La formule est pourtant identique. Pendant sept heures de jeu, on se retrouve à escalader d’importantes parois, à résoudre des énigmes et à dézinguer 200 gardes plus ou moins armés. La seule réelle nouveauté de The Lost Legacy consiste à pouvoir crocheter des serrures en se fiant aux vibrations de la manette. Ces coffres renferment souvent des pistolets silencieux ou des lance-roquettes. L’arsenal de cet épisode est au passage plus garni que dans Uncharted 4.
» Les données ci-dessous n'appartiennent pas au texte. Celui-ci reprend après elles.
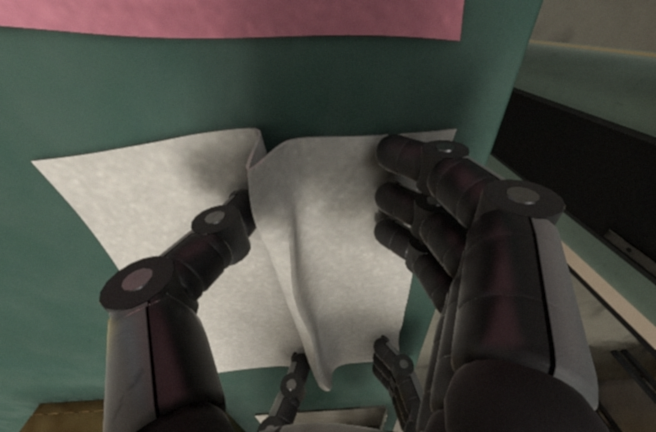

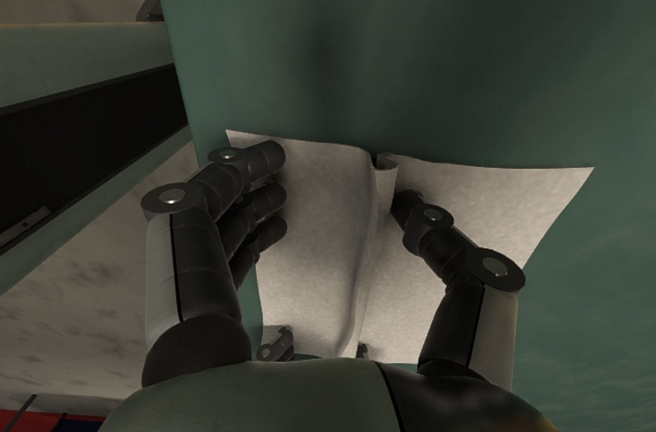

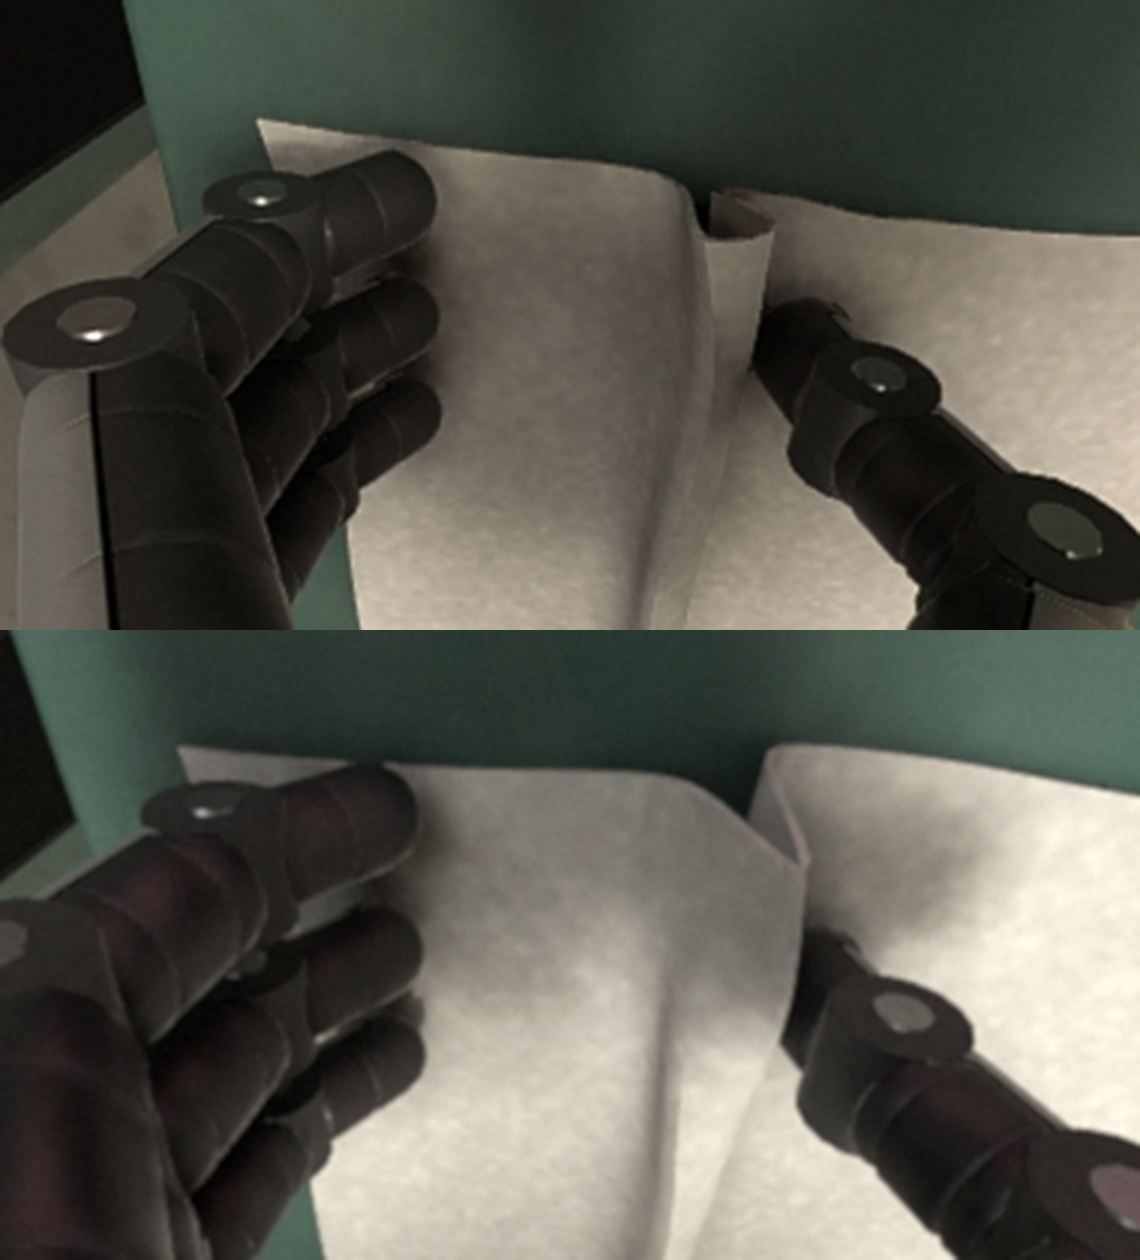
Cette petite durée de vie —comme son prix— permet néanmoins à The Lost Legacy de proposer une succession de situations qui ne se ressemblent pas. Le dernier jeu de Naughty Dog essaye souvent de se renouveler et heureusement, on ne passe pas son temps à pousser ces vilaines caisses en bois. Cela reste néanmoins un titre qui s’inspire beaucoup de deux séquences d’Among Thieves et qui reprend la philosophie générale d’Uncharted 4: A Thief’s End.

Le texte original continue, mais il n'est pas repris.